La pauvreté
CHAPITRE 25
A LA LOUANGE DE LA PAUVRETÉ.
- Durant son séjour en notre vallée de larmes, le bienheureux Père traita par le mépris les pauvres richesses[1] partagées entre les fils des hommes ; il avait placé plus haut ses ambitions : c’est vers la pauvreté que tendaient toutes les aspirations de son coeur. Constatant que celle qui avait été la compagne habituelle du Fils de Dieu était devenue l’objet d’une répulsion universelle, il eut à coeur de la prendre pour épouse et lui voua un amour éternel. Epris de la beauté de cette épouse, il voulut s’unir étroitement à elle, ne plus faire qu’un esprit avec elle, et pour cela non content de quitter son père et sa mère, il interdit à quelque objet que ce fût l’accès de son âme[2]. Il l’étreignit alors et ne voulut jamais cesser, même pour une heure, d’être son fidèle époux[3]. « Elle est, enseignait-il à ses fils, le chemin conduisant à la perfection, elle est un gage vous assurant les éternelles richesses. »
Jamais on ne vit un homme plus avare de son or que lui de sa pauvreté ; personne jamais ne surveilla son trésor avec plus de soin qu’il n’en mit à garder cette perle dont parle l’Evangile. Rien ne blessait son regard comme de rencontrer chez ses frères, soit au couvent, soit sur les chemins, une attitude contraire à la pauvreté. Lui-même n’eut pour toute richesse, du début de sa vie religieuse à sa mort, qu’une seule tunique, une petite corde, des caleçons et rien de plus[4]. Son habit pauvre disait éloquemment qu’il avait accumulé ses richesses ailleurs que sur terre.
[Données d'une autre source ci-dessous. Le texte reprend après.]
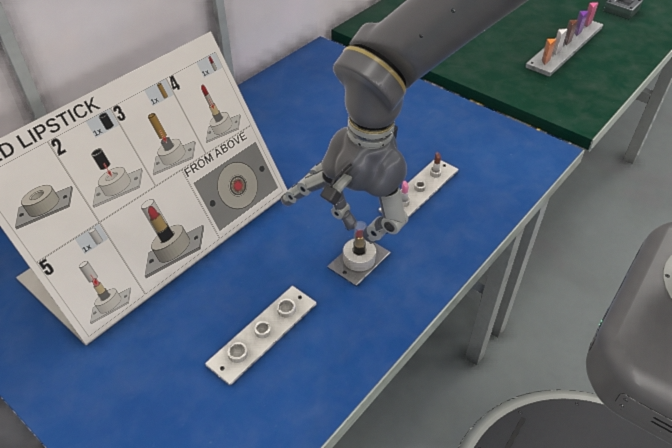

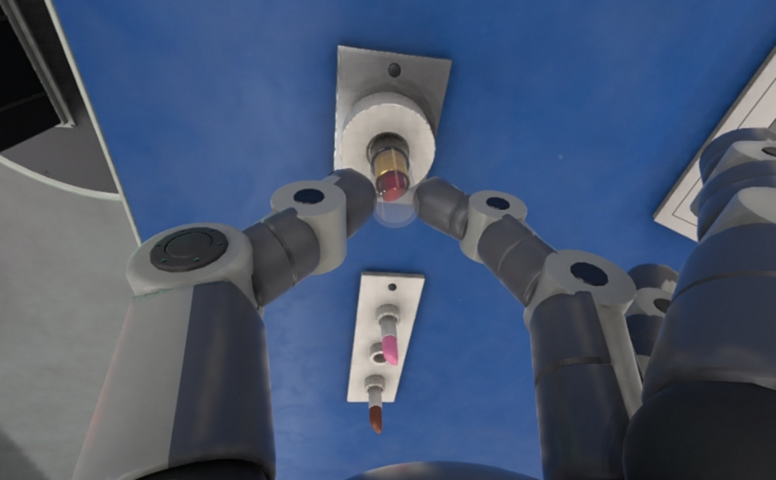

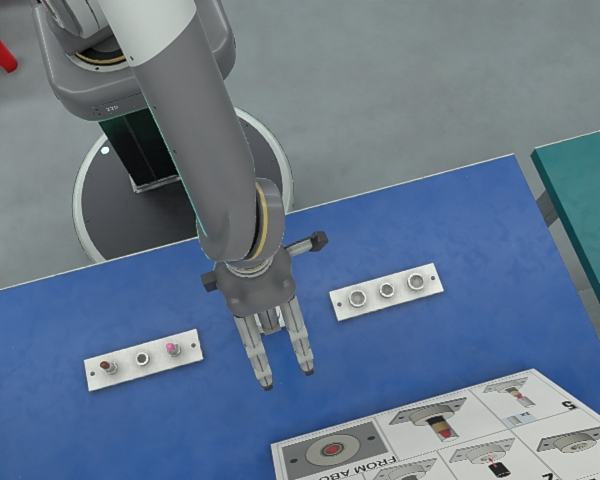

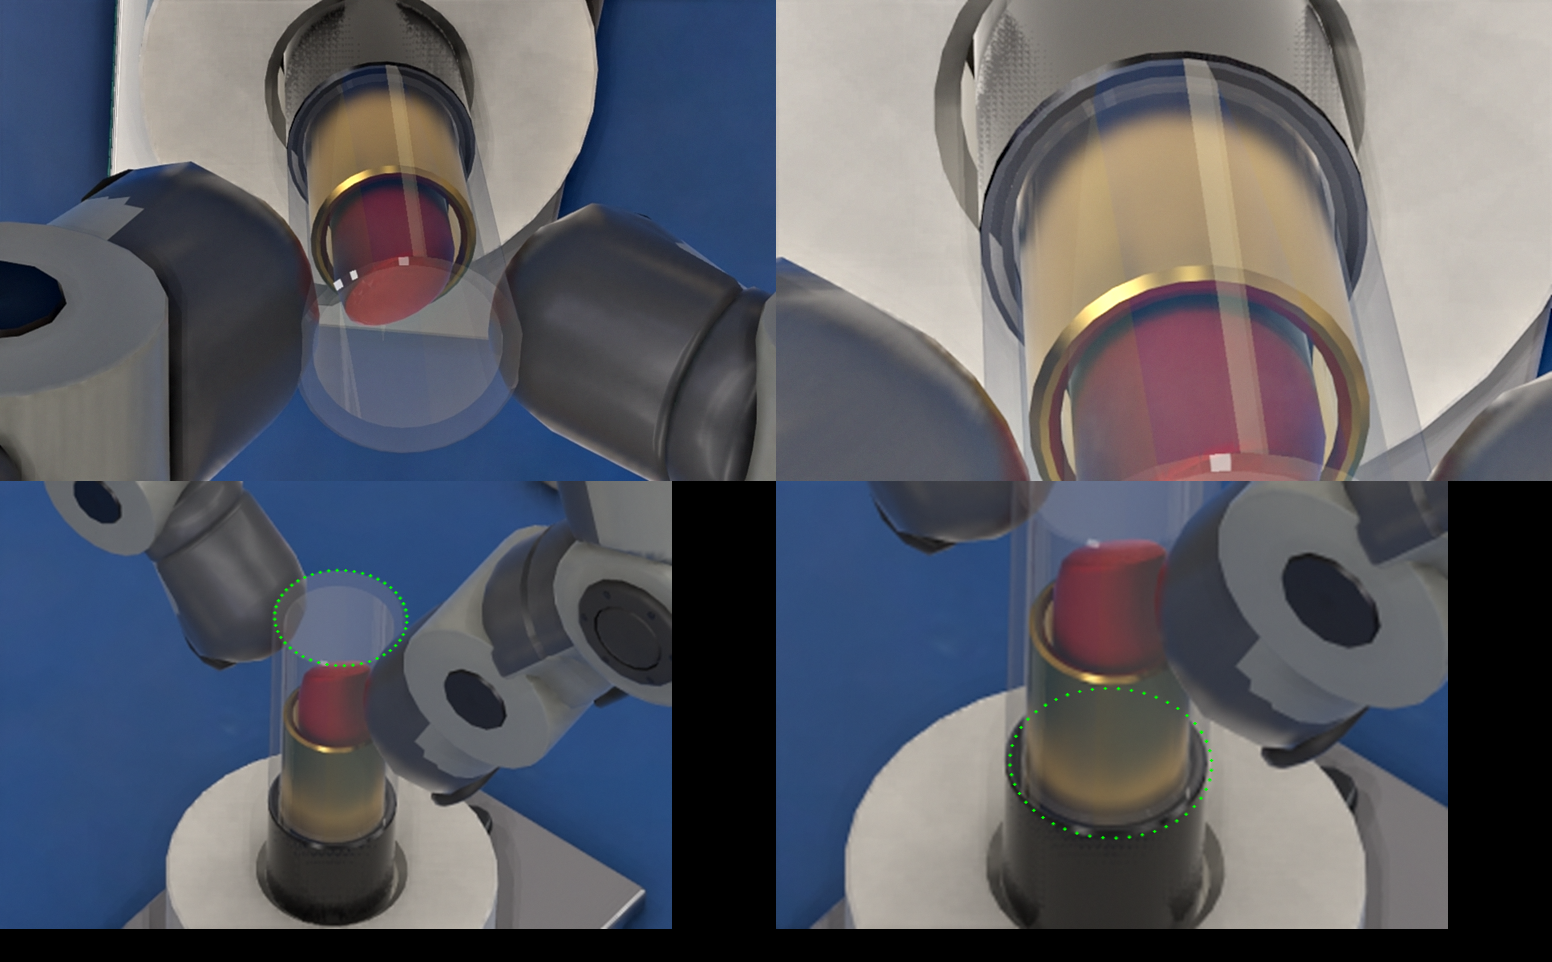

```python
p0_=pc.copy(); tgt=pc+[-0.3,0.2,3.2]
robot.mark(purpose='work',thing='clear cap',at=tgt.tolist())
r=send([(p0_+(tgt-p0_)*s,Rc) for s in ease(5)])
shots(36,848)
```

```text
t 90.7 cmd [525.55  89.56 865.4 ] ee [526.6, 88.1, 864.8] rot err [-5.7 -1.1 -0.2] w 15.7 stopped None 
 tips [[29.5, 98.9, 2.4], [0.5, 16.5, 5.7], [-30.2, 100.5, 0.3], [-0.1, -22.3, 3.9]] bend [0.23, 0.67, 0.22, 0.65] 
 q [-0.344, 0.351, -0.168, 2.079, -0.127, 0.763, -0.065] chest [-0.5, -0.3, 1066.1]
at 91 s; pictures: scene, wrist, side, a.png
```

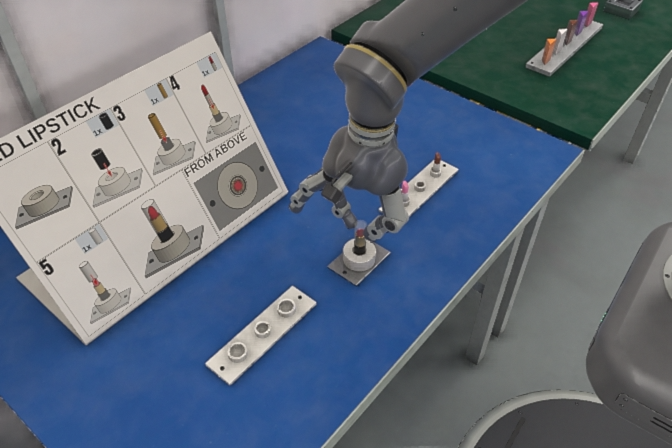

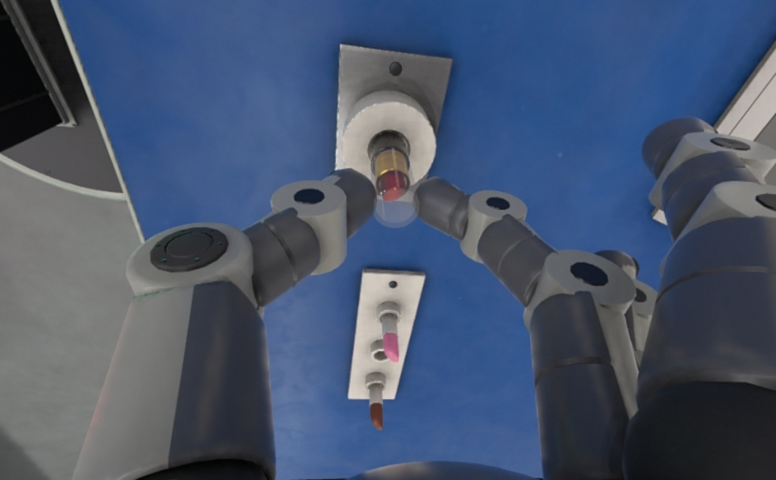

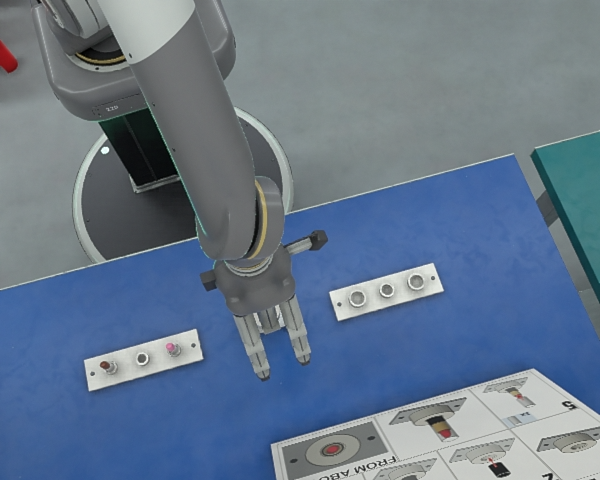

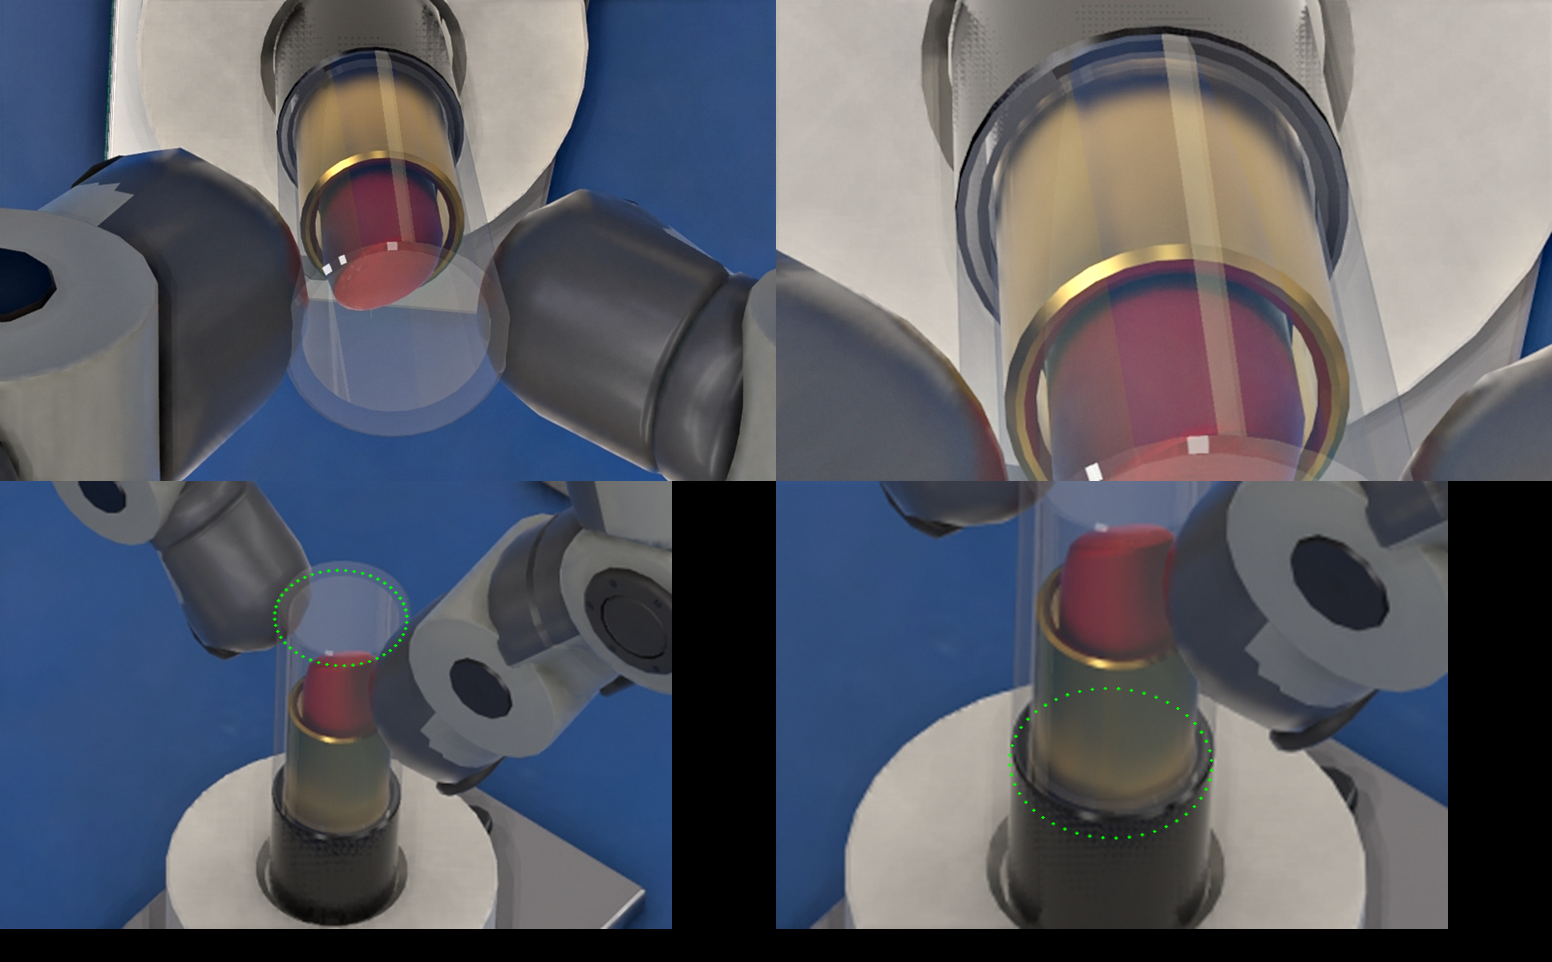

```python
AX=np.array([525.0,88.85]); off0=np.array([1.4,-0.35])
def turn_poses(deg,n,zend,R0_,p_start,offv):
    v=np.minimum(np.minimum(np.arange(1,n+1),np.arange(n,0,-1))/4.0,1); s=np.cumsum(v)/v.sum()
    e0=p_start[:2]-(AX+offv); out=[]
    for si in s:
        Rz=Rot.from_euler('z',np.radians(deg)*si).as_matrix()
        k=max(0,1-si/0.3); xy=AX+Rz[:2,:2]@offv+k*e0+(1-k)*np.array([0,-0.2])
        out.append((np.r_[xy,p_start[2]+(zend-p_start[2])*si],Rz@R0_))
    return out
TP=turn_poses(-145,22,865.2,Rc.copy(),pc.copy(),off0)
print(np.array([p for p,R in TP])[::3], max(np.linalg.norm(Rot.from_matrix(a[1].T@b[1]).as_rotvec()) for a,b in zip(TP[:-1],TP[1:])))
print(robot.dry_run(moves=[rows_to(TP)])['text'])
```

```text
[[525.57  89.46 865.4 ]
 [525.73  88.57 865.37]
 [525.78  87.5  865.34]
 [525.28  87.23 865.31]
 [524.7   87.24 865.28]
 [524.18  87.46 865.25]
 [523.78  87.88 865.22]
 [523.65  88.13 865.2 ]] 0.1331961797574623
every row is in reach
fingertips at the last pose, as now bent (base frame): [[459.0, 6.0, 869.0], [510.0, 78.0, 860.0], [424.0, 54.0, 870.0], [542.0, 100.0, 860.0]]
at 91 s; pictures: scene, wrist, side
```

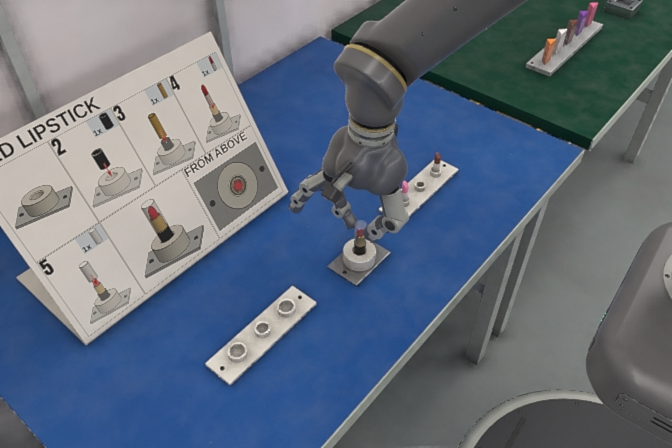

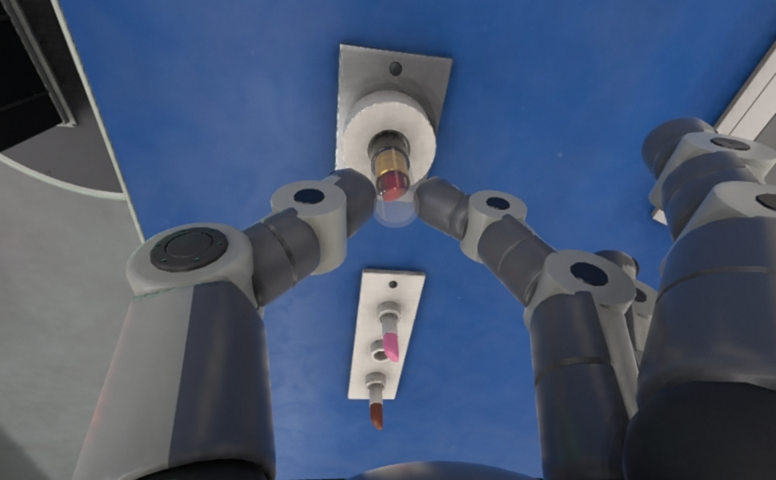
Voilà pourquoi il était joyeux, voilà pourquoi il avait l’âme en paix, voilà pourquoi il marchait vers Dieu si allègrement, tout heureux d’avoir échangé à cent pour un des trésors destinés à périr.
[1] Opes inopes, nouvel exemple d’antithèse confinant au calembour.
[2] Submovit : se dit, au propre, du cordon de licteurs chargé d’écarter la foule, de ranger les badauds, sur le passage des consuls, ou encore de monter la garde devant une résidence.
[3] Tout ce développement est sans doute inspiré (de même que le magnifique chant XI du Paradis de Dante) par le Sacrum Commercium.
[4] Réminiscence du Testament de saint François, v. 16.